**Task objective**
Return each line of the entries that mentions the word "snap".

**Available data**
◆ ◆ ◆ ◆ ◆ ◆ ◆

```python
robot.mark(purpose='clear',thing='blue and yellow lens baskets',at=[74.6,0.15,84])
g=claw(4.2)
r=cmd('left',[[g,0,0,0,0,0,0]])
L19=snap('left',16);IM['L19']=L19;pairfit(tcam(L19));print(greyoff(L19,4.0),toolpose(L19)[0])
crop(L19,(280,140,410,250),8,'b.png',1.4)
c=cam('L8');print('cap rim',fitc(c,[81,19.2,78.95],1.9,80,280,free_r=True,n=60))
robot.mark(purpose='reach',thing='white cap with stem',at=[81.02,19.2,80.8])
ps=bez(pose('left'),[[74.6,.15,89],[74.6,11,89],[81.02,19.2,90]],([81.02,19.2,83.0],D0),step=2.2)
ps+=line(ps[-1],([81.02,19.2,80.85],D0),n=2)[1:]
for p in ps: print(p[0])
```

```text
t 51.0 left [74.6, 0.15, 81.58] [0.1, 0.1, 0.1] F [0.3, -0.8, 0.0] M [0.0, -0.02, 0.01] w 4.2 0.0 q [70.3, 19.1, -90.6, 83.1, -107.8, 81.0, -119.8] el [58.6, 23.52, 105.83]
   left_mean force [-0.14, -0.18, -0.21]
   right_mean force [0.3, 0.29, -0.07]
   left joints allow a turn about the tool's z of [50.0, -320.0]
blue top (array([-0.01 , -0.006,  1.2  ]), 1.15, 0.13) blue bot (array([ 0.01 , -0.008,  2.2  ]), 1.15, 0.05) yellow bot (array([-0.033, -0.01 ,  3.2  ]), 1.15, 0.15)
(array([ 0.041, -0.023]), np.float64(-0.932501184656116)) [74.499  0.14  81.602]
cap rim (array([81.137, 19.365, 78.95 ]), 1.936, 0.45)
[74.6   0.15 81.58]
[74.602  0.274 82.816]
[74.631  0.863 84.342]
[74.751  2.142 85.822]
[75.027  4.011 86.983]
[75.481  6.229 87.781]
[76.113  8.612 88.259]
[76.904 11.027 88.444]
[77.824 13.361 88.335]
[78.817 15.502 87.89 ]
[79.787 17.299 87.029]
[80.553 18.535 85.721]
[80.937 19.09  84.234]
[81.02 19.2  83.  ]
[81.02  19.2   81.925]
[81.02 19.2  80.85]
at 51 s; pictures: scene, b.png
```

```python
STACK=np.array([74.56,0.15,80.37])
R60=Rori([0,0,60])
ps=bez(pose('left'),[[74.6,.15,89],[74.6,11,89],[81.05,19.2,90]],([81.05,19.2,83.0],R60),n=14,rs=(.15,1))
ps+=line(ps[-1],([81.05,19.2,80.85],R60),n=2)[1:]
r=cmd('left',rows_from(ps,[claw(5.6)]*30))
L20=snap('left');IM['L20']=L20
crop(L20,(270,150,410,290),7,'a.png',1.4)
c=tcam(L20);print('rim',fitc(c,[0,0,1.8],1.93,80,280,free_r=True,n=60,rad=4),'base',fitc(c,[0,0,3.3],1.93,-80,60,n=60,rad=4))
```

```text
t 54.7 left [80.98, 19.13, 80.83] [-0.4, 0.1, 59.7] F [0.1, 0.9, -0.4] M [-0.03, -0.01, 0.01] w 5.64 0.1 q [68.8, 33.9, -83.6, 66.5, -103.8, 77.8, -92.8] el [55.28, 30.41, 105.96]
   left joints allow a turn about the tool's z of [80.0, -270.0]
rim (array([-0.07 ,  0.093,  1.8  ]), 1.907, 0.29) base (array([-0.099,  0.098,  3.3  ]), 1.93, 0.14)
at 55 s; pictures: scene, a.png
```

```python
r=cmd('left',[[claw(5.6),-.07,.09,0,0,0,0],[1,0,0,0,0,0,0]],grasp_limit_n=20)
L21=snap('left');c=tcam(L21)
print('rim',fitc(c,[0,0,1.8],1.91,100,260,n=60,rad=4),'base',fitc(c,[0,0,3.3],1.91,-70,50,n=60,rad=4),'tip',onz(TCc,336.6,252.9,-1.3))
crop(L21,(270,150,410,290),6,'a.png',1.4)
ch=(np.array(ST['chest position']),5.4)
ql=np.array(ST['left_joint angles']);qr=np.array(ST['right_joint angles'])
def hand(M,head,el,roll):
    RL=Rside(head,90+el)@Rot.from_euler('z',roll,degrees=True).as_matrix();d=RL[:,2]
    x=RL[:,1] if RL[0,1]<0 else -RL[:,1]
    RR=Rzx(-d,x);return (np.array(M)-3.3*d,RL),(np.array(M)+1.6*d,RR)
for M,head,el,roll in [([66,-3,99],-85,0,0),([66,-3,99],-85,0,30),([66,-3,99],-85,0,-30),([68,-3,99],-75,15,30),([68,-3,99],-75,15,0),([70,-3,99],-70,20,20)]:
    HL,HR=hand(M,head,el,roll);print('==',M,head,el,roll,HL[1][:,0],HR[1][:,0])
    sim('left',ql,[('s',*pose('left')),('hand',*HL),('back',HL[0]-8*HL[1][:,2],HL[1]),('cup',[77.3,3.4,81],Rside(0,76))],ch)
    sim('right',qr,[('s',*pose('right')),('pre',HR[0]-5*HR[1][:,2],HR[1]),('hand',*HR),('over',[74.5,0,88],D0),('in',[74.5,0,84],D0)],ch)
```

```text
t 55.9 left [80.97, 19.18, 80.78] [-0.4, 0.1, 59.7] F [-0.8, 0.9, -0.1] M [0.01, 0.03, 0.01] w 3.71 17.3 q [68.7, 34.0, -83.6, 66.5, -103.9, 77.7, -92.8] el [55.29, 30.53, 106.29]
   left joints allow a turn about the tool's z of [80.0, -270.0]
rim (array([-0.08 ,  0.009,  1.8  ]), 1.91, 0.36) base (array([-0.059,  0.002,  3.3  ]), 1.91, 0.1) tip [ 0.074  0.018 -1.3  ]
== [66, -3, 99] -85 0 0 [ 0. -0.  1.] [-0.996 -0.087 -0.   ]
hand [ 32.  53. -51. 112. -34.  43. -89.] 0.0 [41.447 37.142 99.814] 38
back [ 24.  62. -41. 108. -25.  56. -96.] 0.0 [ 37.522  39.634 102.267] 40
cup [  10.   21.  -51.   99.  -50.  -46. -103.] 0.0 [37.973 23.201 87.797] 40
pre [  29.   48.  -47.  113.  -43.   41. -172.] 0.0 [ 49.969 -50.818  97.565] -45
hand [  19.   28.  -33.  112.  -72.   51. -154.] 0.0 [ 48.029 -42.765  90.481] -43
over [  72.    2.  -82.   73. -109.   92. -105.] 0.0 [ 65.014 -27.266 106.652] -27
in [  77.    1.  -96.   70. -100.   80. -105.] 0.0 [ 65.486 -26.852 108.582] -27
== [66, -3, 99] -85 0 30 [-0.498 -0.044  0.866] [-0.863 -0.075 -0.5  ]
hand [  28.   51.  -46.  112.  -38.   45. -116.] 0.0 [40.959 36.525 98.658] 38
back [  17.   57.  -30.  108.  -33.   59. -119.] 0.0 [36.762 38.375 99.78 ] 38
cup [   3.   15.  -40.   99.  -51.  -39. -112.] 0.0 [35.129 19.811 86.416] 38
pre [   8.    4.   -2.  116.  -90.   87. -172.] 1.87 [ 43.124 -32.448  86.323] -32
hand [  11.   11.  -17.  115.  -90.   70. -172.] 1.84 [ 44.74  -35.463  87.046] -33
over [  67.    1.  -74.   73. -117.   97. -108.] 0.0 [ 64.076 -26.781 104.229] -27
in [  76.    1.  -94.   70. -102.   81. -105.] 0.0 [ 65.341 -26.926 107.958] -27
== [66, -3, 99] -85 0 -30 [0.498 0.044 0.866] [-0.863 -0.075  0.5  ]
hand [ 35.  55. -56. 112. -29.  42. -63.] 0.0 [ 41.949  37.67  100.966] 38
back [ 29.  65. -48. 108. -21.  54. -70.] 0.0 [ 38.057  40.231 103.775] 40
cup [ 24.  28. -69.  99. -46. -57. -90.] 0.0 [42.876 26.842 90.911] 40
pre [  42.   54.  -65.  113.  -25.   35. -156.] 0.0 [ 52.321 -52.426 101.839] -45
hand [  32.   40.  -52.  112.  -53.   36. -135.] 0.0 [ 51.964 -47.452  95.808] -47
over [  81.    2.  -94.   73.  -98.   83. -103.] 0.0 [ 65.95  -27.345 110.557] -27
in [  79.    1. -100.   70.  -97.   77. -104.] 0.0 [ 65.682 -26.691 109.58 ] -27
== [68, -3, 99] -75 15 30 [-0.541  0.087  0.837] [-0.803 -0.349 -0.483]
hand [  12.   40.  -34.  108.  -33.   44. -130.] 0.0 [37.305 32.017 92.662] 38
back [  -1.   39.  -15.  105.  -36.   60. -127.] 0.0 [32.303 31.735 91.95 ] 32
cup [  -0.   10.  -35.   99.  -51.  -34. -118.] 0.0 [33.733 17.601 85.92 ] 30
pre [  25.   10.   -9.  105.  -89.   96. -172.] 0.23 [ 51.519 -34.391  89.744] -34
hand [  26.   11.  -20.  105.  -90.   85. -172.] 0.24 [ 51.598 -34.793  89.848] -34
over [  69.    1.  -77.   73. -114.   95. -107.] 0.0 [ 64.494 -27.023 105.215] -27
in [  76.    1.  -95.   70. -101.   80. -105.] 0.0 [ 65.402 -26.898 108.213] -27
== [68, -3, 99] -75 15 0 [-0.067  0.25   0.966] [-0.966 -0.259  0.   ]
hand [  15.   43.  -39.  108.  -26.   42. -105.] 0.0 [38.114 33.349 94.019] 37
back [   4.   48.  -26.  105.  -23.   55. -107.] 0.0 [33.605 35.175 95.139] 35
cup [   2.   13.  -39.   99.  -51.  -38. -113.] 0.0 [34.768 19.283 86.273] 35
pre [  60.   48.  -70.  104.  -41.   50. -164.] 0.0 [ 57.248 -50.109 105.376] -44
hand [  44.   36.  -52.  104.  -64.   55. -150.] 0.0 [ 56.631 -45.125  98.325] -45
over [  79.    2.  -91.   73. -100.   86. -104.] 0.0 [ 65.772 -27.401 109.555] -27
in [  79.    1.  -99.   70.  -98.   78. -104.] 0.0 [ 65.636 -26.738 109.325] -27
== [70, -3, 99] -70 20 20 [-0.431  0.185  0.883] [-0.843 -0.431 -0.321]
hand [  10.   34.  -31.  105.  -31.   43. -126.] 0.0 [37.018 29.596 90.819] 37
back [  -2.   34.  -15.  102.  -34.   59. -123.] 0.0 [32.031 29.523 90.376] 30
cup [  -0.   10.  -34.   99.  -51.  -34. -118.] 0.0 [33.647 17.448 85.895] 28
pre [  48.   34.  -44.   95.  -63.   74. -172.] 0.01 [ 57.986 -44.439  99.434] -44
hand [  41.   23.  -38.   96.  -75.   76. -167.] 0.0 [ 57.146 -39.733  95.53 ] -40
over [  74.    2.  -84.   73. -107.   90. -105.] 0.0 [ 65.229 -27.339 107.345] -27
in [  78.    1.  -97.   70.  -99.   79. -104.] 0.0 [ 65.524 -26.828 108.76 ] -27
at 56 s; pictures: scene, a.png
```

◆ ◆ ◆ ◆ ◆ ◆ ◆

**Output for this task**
L19=snap('left',16);IM['L19']=L19;pairfit(tcam(L19));print(greyoff(L19,4.0),toolpose(L19)[0])
L20=snap('left');IM['L20']=L20
L21=snap('left');c=tcam(L21)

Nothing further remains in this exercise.